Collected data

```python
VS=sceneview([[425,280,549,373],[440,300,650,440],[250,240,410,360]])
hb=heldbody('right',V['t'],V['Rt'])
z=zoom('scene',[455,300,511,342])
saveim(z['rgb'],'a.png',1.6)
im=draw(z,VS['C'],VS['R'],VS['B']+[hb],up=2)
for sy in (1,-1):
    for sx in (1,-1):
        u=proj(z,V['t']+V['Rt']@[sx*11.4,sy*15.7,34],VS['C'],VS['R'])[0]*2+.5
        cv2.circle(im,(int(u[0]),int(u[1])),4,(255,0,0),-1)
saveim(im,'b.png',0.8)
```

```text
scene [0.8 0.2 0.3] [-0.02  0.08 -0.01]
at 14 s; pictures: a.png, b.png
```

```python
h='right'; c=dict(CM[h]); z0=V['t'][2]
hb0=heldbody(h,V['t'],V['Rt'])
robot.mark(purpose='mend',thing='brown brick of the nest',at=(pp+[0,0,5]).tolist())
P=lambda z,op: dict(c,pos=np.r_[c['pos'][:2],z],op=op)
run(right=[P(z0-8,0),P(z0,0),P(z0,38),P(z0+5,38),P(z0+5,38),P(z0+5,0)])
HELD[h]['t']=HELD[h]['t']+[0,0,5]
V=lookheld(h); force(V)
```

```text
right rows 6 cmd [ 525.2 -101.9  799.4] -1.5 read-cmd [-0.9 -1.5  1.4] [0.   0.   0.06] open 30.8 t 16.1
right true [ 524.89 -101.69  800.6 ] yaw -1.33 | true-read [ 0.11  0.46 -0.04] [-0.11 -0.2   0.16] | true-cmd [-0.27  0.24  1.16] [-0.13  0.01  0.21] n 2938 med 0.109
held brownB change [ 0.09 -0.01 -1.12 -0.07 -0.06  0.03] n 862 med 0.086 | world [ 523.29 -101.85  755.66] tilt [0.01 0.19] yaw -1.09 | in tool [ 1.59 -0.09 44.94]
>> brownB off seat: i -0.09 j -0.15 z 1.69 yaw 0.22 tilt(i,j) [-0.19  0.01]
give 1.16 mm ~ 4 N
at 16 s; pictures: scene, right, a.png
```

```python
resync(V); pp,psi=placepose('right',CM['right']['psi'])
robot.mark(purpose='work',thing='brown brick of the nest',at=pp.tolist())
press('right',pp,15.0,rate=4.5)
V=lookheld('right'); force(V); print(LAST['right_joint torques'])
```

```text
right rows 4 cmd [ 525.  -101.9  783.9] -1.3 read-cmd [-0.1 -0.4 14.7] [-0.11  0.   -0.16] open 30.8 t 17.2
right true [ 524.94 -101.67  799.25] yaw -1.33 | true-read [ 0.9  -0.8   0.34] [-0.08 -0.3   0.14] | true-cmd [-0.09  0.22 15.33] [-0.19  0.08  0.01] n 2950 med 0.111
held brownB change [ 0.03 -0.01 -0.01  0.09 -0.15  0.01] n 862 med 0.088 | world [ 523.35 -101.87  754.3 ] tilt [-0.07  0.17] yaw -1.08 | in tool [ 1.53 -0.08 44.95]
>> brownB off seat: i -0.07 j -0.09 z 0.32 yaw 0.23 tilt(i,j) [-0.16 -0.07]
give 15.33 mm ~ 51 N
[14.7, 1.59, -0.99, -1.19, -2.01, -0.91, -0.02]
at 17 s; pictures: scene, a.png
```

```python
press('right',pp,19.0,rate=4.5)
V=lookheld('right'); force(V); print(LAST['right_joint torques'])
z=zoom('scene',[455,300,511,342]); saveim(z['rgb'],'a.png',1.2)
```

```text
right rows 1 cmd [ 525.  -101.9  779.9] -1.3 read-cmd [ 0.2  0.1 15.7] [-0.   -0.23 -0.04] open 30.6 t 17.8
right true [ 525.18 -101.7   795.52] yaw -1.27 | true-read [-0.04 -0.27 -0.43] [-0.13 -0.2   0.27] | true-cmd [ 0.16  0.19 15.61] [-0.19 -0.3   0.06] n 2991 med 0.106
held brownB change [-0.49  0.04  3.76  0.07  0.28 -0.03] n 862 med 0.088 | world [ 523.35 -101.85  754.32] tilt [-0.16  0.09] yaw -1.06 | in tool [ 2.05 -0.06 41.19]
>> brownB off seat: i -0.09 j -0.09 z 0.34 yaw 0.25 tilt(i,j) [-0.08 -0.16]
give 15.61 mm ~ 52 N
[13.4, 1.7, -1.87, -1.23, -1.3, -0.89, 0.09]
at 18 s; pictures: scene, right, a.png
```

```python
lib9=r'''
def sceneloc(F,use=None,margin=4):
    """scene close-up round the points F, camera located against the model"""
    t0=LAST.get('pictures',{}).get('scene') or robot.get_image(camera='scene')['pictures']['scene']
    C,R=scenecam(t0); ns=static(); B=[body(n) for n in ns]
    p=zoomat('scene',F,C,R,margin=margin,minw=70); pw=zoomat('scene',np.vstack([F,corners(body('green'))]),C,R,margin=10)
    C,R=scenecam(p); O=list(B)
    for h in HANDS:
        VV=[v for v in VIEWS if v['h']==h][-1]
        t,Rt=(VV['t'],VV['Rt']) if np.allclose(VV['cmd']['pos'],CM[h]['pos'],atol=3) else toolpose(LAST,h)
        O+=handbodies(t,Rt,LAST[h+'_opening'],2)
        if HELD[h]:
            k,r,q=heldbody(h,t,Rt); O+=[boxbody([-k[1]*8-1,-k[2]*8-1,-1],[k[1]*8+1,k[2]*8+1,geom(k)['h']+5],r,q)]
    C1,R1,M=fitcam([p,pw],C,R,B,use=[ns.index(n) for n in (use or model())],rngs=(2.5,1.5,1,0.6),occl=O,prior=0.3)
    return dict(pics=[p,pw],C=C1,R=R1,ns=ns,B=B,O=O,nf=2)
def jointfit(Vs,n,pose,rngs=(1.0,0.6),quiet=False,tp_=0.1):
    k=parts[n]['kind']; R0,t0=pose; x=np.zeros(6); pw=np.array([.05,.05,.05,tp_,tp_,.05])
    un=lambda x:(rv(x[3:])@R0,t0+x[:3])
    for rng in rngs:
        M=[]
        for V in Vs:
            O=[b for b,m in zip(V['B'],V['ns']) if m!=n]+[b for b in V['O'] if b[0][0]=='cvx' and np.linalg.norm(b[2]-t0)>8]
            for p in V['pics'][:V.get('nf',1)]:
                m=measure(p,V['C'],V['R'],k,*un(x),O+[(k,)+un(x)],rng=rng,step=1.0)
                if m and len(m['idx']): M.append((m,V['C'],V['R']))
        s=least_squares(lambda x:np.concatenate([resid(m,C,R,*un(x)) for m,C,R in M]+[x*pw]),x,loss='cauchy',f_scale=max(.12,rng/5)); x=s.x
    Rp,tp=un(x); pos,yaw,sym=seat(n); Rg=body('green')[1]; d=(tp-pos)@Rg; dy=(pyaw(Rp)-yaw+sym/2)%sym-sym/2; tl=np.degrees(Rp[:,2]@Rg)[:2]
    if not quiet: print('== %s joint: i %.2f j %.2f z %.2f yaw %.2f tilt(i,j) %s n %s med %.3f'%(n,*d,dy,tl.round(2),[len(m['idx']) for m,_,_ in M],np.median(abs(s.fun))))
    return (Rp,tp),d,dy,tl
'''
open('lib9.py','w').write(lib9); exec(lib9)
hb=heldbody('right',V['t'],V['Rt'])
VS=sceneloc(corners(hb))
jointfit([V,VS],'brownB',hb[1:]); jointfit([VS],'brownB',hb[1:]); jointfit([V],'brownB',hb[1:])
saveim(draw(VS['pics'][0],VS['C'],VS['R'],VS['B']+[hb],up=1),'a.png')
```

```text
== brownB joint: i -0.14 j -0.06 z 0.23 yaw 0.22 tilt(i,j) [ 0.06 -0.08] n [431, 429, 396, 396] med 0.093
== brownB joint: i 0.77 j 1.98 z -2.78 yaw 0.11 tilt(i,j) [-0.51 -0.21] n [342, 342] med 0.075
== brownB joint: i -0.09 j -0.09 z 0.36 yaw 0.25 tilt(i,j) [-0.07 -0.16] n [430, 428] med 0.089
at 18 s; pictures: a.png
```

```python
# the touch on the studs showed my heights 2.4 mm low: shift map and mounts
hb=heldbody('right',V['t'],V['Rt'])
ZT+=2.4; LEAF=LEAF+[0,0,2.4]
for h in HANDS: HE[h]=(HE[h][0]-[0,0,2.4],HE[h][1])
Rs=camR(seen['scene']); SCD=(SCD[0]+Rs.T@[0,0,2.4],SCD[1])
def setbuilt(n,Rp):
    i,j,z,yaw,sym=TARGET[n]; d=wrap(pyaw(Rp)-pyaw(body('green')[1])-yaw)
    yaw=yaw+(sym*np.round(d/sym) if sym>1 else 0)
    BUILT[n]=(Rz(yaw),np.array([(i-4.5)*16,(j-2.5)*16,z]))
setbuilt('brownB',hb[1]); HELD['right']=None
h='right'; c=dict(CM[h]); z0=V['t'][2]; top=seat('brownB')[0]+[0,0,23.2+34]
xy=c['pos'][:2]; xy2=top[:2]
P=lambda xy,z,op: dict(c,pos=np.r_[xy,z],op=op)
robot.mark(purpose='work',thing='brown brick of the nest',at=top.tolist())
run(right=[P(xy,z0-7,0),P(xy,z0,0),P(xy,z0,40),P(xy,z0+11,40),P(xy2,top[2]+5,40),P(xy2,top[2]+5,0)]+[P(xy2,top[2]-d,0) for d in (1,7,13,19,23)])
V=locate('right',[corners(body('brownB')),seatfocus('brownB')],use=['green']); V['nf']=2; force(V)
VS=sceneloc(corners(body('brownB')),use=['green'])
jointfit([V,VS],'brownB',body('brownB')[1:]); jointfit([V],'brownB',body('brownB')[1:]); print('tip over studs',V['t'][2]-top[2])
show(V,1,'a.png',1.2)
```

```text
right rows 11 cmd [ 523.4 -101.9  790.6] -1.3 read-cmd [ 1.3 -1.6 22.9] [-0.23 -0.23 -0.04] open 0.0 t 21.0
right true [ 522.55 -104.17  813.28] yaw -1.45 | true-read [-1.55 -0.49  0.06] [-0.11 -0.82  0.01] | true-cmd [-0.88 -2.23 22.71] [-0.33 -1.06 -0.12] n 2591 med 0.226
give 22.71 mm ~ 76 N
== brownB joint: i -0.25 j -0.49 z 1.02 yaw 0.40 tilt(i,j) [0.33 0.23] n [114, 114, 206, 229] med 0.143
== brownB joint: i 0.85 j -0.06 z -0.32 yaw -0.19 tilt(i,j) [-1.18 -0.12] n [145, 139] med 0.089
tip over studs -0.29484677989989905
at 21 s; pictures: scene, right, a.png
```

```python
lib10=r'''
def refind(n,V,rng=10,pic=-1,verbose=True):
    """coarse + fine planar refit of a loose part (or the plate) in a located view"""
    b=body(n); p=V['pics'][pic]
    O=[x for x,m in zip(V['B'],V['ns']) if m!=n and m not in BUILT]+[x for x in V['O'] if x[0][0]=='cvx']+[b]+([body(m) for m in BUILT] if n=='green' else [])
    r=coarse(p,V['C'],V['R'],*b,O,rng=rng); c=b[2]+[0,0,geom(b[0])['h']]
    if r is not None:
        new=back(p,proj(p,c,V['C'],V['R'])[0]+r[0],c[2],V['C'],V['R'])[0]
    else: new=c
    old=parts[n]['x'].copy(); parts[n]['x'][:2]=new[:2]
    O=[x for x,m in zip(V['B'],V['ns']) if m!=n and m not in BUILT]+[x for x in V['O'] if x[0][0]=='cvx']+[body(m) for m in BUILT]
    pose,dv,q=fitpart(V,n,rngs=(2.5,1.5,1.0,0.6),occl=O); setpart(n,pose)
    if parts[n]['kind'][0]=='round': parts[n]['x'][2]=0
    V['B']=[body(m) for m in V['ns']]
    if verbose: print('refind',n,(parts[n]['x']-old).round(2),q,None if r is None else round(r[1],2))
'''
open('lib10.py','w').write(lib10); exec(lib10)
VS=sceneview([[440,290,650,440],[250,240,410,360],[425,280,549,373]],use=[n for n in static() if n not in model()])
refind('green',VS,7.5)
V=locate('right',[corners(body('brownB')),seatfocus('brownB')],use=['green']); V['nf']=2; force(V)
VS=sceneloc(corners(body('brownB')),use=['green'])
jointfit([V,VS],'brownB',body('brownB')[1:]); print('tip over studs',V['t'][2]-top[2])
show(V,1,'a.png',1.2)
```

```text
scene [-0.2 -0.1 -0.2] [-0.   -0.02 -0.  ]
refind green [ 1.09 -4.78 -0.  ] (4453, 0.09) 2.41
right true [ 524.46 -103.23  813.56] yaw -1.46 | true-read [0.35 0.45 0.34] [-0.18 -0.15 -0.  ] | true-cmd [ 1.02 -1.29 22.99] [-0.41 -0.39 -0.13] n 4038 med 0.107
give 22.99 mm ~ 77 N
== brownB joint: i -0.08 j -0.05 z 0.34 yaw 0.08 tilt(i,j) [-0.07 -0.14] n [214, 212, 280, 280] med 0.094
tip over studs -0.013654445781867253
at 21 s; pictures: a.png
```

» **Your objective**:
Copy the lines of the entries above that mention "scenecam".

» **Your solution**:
    C,R=scenecam(t0); ns=static(); B=[body(n) for n in ns]
    C,R=scenecam(p); O=list(B)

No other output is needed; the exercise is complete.